First, I want to take a short minute to discuss the catches.
The Catches
So what are the catches? Surely there must be catches right?
Well, it depends on how pedantic and nitpicky you want to be.
As much as the app that Capacitor generates is indeed a 'native' app (from a binary/distribution point-of-view), it doesn't make use of the traditional native UI elements. So if you're an utter stickler for only using those widgets which have been blessed by the designers-that-be at Google and Apple, then you probably think this approach is pretty sacrilegious!
However, that's a mostly moot point as far as uFincs is concerned, because if I were to build it in React Native, I certainly wouldn't be going out of my way to re-re-design the UI to match each system's native elements. That, my friends, is too much.
Other than that, I suppose there might be some superficial performance penalties to choosing this hybrid approach. Not that there wouldn't also be any with React Native.
So... I don't know what the catches are yet. Personally, I think this Capacitor approach is just pure upside. I get to re-use the exact same code base, everyone gets the exact same uFincs experience, but I still get to distribute on the native app stores.
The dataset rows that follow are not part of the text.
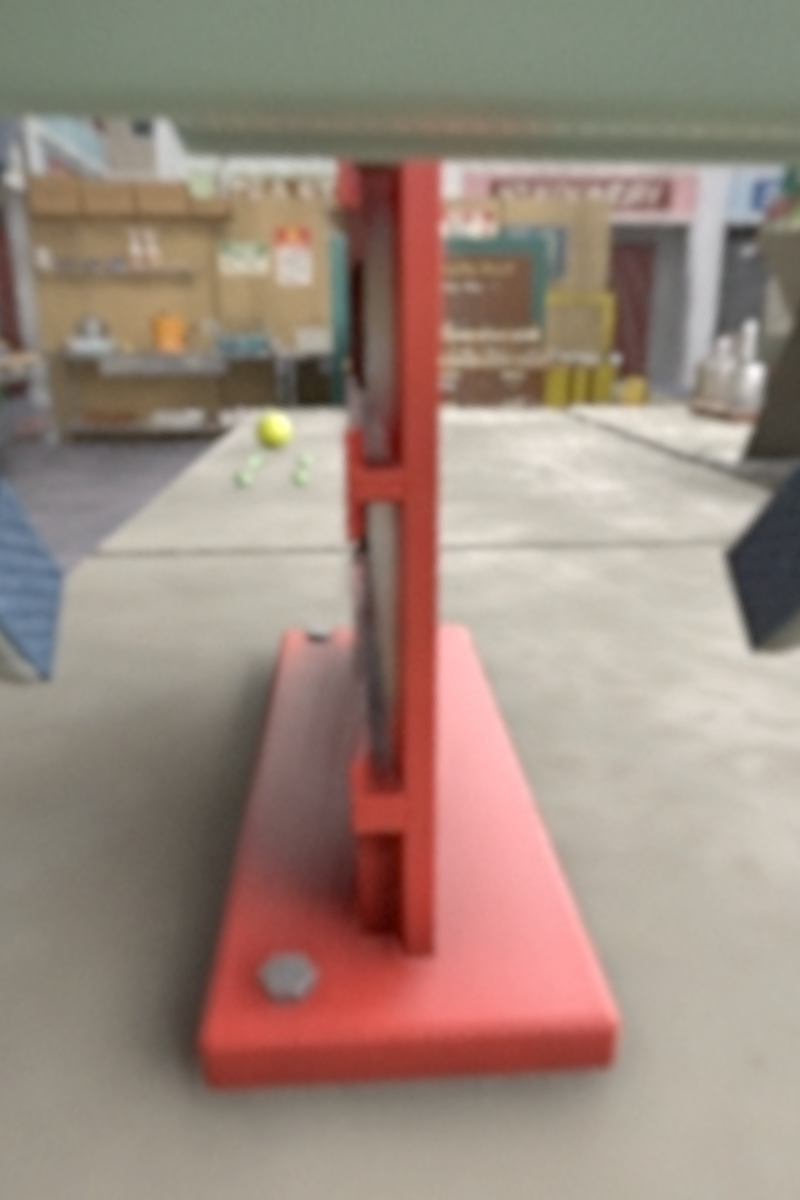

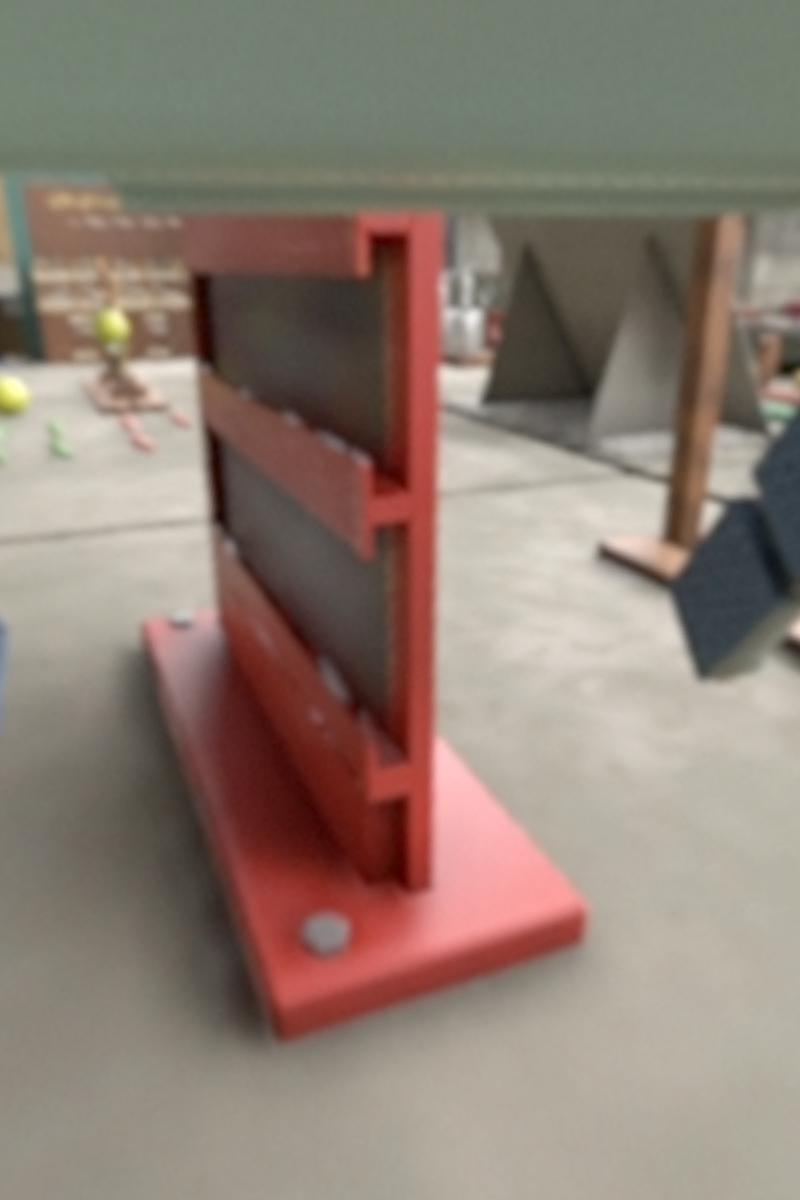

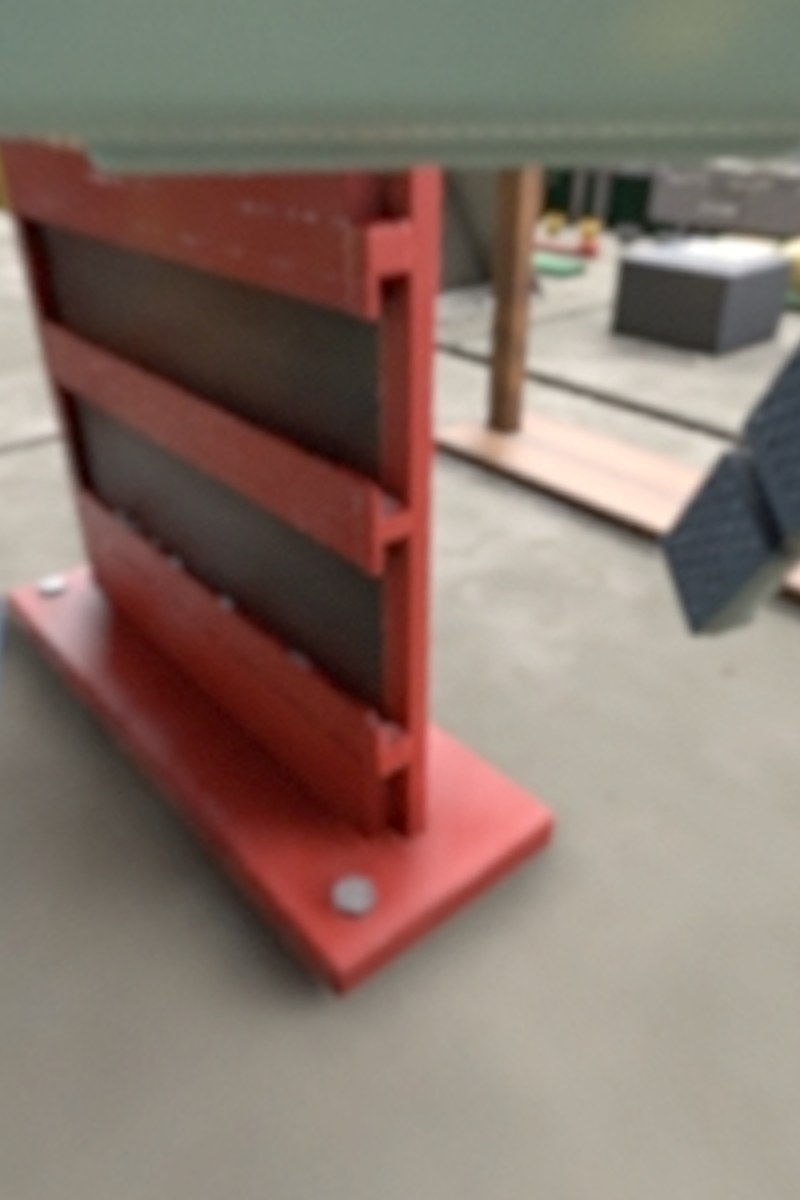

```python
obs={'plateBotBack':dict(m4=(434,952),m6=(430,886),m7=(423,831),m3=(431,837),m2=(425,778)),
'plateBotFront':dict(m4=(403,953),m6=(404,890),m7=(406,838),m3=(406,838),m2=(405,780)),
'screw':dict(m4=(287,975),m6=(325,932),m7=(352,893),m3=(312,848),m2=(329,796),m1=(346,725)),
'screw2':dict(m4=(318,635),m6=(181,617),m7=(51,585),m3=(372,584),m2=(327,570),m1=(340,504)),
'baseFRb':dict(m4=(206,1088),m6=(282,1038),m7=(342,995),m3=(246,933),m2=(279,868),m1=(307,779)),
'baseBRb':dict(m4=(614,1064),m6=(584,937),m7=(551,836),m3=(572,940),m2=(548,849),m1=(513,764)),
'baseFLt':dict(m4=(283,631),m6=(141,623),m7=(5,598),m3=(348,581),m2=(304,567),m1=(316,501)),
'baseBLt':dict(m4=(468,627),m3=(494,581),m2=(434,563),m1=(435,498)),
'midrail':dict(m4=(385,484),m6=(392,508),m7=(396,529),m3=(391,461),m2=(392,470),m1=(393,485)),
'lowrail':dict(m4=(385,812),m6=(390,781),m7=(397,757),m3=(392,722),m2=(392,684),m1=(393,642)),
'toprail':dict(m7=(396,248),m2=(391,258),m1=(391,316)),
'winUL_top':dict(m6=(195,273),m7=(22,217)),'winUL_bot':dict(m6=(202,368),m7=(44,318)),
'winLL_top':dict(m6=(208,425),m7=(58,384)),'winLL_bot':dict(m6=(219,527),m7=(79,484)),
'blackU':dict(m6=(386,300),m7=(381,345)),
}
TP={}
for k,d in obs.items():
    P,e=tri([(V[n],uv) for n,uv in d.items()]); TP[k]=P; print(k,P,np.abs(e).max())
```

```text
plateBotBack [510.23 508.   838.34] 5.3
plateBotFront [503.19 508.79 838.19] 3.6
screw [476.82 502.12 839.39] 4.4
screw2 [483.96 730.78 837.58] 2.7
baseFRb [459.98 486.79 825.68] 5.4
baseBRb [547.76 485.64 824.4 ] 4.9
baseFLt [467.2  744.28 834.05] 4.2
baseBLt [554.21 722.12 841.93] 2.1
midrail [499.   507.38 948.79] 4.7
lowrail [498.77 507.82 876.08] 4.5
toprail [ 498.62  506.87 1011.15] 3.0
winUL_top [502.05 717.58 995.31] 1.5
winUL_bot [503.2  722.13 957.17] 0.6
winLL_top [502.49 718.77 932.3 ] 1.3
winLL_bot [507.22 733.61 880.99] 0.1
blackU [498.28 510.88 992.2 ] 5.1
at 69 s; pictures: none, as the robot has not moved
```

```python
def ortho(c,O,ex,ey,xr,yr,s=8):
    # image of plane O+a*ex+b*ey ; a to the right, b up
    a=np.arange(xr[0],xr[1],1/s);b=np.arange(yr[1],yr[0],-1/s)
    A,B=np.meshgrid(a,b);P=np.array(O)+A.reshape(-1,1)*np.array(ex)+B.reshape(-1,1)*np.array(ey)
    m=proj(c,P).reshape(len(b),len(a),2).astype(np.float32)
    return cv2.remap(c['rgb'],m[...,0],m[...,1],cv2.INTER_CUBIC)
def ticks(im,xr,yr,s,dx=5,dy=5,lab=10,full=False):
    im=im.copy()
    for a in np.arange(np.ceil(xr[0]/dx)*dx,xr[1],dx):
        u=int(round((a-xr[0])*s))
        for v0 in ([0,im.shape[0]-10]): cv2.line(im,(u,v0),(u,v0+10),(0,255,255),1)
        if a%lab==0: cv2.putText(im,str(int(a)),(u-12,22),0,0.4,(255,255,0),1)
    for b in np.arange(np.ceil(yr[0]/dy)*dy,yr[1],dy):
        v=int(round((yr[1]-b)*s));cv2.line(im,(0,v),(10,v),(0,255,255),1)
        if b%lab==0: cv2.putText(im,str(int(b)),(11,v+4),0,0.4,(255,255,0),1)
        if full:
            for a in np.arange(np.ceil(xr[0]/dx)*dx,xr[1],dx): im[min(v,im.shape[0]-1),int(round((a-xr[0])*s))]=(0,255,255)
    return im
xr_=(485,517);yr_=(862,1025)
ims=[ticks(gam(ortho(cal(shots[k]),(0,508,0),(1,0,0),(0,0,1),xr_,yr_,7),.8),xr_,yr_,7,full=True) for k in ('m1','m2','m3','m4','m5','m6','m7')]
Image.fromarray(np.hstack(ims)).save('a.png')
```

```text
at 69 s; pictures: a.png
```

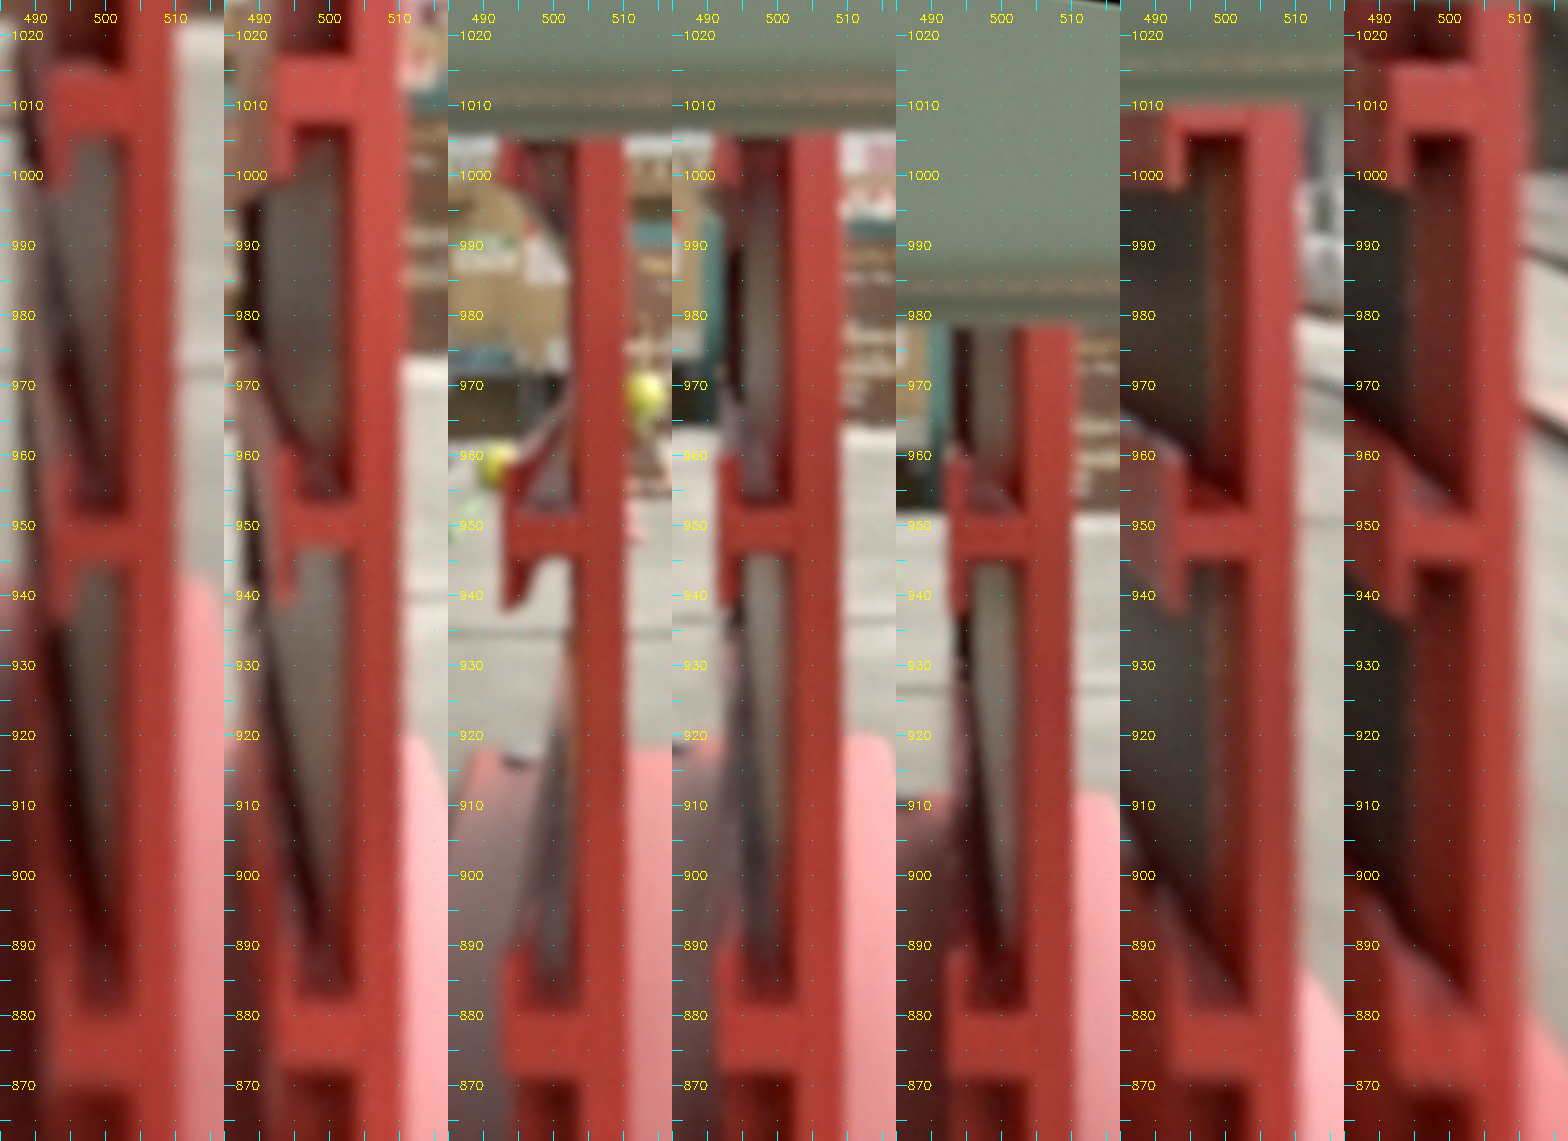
Plus, from a security standpoint, this approach still gives me the native app 'benefit' of not worrying about the Frontend server being compromised and immediately serving a version of the app that breaks all of the encryption features. Of course, if I really wanted to trash my company and entire career, I (or a malicious actor) could still push a compromised update through the app stores, but for those that want an "install once" experience, the Capacitor approach still affords that.
So, with only a week's worth of Capacitor experience under my belt (and not even a published app to my name), I can super confidently say that there are no catches.
The Next Steps
While uFincs has now been made 'technically' fully functional as a native app, as is true of all things, the 80/20 rule still applies. They're still a few wrinkles to iron out.
Small things like "how do you fetch the latest data?". With the web app, you can just refresh the page and all your latest data is pulled down. Well, you can't exactly "refresh the page" with a native app, so we'll need either a button to do it manually or a process that runs in the background (probably both).
Then there are things like setting up a new CI/CD pipeline. I mean, since the code is all the same, that also means that all the same tests should apply, but how exactly do we handle things like "continuous deployment" with mobile apps? I don't think we actually do, but it's the process of figuring out how we're going to handle deployment/distribution that is important.
Speaking of which, app stores. God, app stores. I have been dreading the moment I'd have to start dealing with them. It's one thing having a web app where I have complete and utter control over the entire deployment process, being able to deploy anything and everything at the push of a commit. It's quite another having to submit every update to entities that are known for being both much slower and much less reliable than my precious build pipeline.
In the best case, maybe the uFincs native apps will be available (as a beta) within the next month or two. Assuming I don't get arbitrarily rejected from the app stores for no reason. ¯\(ツ)/¯
Final Thoughts
Other than the native apps, I've been slowly getting through some other (much smaller) items from my backlog. Check out the uFincs changelog for all the details.
As I've mentioned in the past, I've also been planning another big marketing push. If I can get the native apps into beta, then that'll probably happen sometime around September/October. Also got some blog posts that I need to finish up for that. Hopefully, this push will be enough to pick up a couple more customers.